SMB is designed for high-volume message bases under multi-user concurrent access. It supports fast incremental imports (at echomail-tosser rates), random retrieval by various keys, multiple storage tradeoffs (Self-packing / Fast / Hyper allocation), flexible content (text, attachments, multimedia), and extensibility for new field types and network encodings.

Implementations

The format is open. Third-party programs (message readers, mail tossers, gateways, archive tools) may read and write SMB bases using either the published spec (this page) or the reference C library SMBLIB (LGPL).

Definitions

Notation

Translation Strings

A translation string (xlat) is an array of 16-bit words listing the encoding/compression transforms applied to a piece of data, in storage order. The array is terminated by a single 16-bit zero (XLAT_NONE). If no translations apply, the array contains only XLAT_NONE.

When retrieving data with multiple translations, apply the inverse of each transform in reverse order.

Local E-mail

The system mail message base (data/mail.s*) is special:

Acronyms

Acronym Meaning
ANSI American National Standards Institute
ASCII American Standard Code for Information Interchange
BBS Bulletin Board System
C The C programming language as defined by ANSI X3.159-1989
CR Carriage Return character (ASCII 13)
CRC Cyclic Redundancy Check
CRC-16 Standard 16-bit CRC using 0x1021 polynomial (seed 0)
CRC-32 Standard 32-bit CRC using 0xEDB88320 polynomial (seed -1)
CRLF Carriage Return followed by Line Feed
FSC FidoNet Standards Committee (FTS proposal)
FTN FidoNet Technology Network
FTS FidoNet Technical Standard
LF Line Feed character (ASCII 10)
QWK Compressed message packet format for message reading/networking
RFC Request for Comments (IETF)
SMB Synchronet Message Base
UT Universal Time (formerly “Greenwich Mean Time”)

Data Types

Type Definition
uchar / uint8_t Unsigned 8-bit (0-255)
int16_t Signed 16-bit (-32768 to 32767)
uint16_t Unsigned 16-bit (0-65535)
uint32_t Unsigned 32-bit (0-4294967295)
time_t Stored as 32-bit uint32_t in SMB on-disk structures (unsigned, seconds since 1970-01-01 00:00 UT — the Unix epoch).
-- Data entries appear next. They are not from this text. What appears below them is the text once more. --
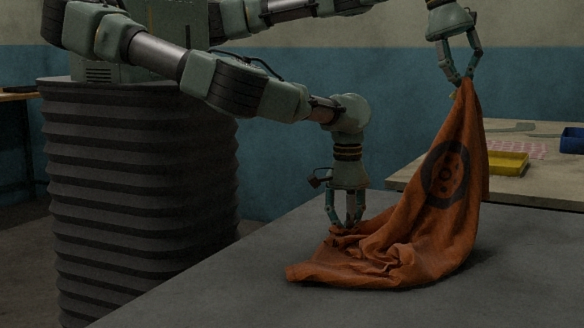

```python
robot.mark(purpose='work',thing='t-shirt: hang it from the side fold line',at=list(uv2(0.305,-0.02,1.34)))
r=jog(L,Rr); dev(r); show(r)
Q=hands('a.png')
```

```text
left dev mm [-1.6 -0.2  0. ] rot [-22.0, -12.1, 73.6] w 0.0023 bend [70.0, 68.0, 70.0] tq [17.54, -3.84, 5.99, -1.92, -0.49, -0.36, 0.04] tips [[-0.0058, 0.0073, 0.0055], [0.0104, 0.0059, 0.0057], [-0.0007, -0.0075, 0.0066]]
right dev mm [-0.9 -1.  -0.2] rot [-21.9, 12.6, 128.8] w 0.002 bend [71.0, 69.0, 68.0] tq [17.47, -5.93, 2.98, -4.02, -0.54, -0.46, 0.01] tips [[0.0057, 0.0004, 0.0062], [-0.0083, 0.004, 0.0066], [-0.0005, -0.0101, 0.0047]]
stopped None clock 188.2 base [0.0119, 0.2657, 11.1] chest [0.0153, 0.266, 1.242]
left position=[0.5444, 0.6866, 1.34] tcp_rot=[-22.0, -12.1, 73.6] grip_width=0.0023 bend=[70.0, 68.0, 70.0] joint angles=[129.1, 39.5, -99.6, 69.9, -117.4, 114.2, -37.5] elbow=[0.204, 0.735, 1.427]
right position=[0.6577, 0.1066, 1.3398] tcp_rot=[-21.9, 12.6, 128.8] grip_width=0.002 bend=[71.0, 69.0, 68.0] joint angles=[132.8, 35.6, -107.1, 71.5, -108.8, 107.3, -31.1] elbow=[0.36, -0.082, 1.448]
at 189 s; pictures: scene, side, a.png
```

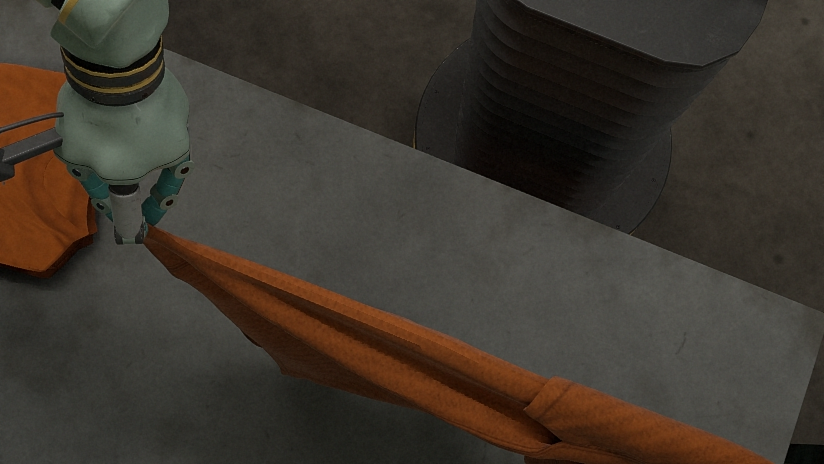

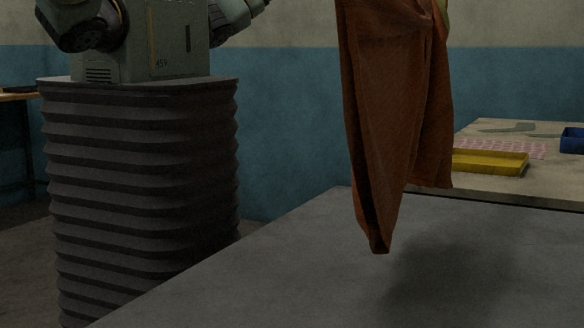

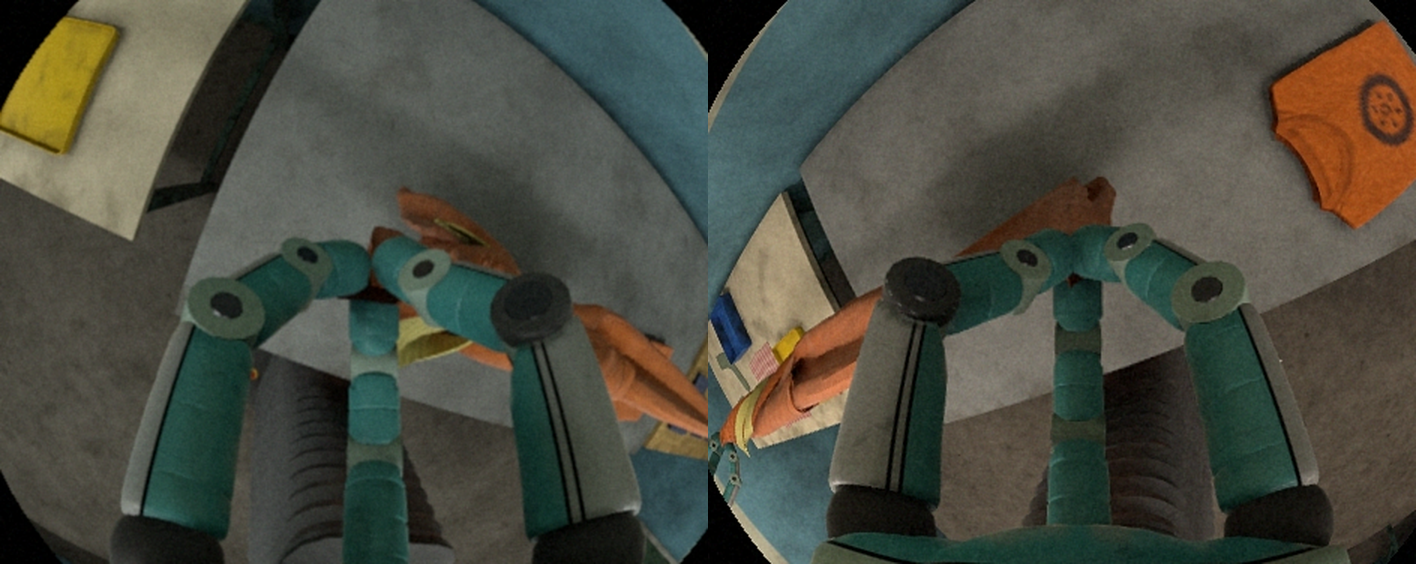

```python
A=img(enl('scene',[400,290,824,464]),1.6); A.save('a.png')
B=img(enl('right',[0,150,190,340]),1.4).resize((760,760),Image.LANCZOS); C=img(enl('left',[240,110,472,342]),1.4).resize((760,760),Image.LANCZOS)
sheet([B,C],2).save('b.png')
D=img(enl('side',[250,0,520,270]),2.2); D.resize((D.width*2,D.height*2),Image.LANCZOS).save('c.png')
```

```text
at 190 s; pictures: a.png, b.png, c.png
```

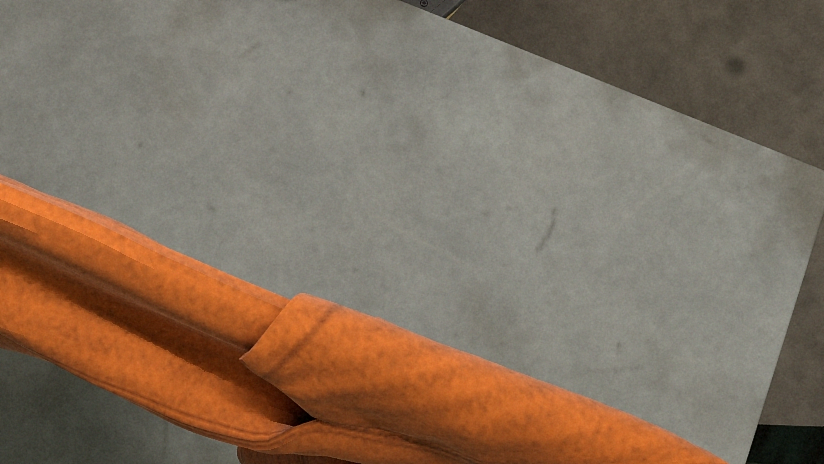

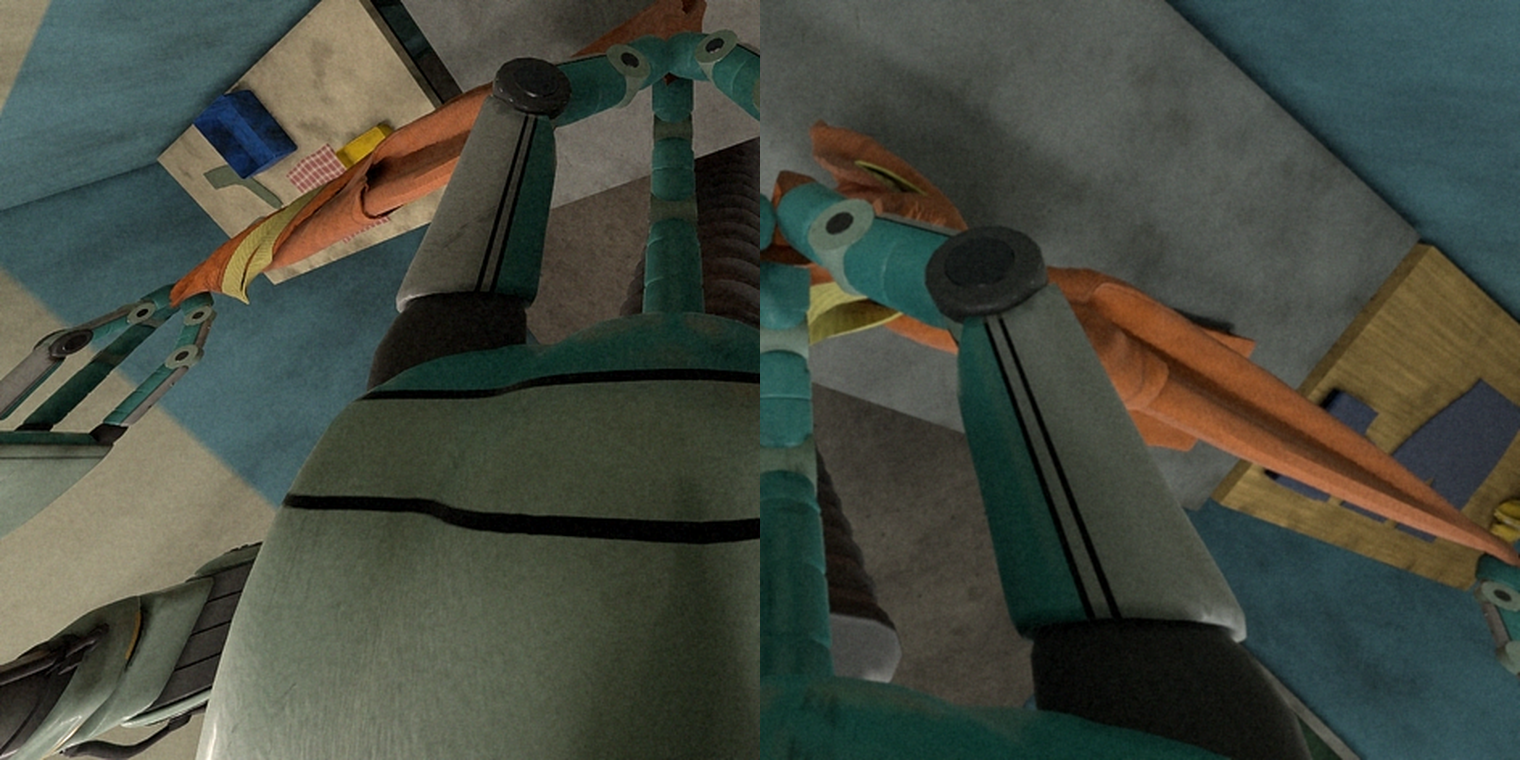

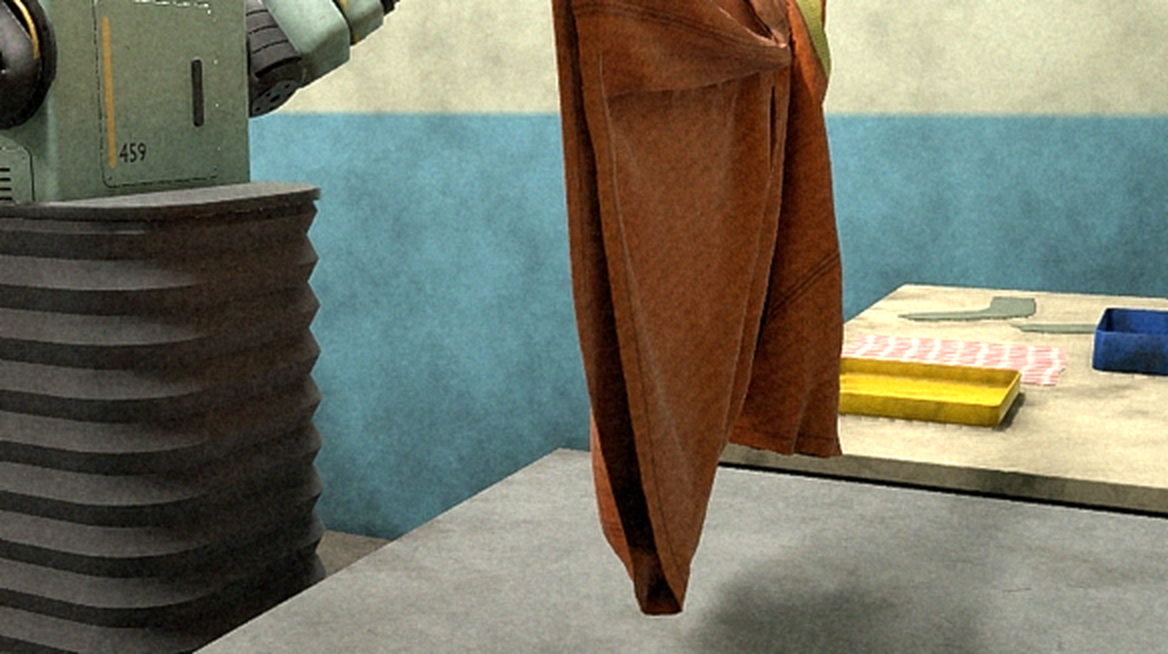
The 32-bit unsigned value supports dates through 2106. (Note: on the host system time_t may be 64-bit or signed; SMB persists it explicitly as uint32_t.)
ASCII Array of 8-bit characters. Bytes 0x80-0xFF are CP437 (IBM PC extended ASCII) historically; modern usage may be UTF-8 (see attribute flags). May or may not be NULL-terminated when stored in a header field.
ASCIIZ ASCII string with mandatory NULL terminator.
nulstr ASCII string immediately terminated by NULL (empty string).
undef Data buffer with undefined contents.

Composite types

when_t — Time stamp with timezone information (matches current src/smblib/smbdefs.h):

typedef struct {       /* Time with time-zone */
    uint16_t  year;
    uint32_t  time;    /* Month/Day/Hour/Minute/Second OR (legacy) time_t */
    int16_t   zone;    /* Time zone */
} when_t;

The time field is dual-format, distinguished by its upper 6 bits:

The wallclock-encoded layout is:

Field Width Bit position Macros
Month 4 bits bits 22-25 SMB_DATE_MON_BITWIDTH / SMB_DATE_MON_BITPOS
Day 5 bits bits 17-21 SMB_DATE_DAY_BITWIDTH / SMB_DATE_DAY_BITPOS
Hour 5 bits bits 12-16 SMB_DATE_HR_BITWIDTH / SMB_DATE_HR_BITPOS
Minute 6 bits bits 6-11 SMB_DATE_MIN_BITWIDTH / SMB_DATE_MIN_BITPOS
Second 6 bits bits 0-5 SMB_DATE_SEC_BITWIDTH / SMB_DATE_SEC_BITPOS

This change was introduced in commit 445394f9 (2024-12-20), which incremented SMB_VERSION to 0x0310. The motivation: with the old time_t encoding, changing the system or OS time zone changed the displayed dates of all stored messages (issue #845). The new wallclock encoding stores what the message author saw on their clock when writing, so the displayed date never shifts with subsequent timezone changes. As a side benefit it sidesteps the 32-bit time_t Y2038 / Y2106 problems — at least for when_written.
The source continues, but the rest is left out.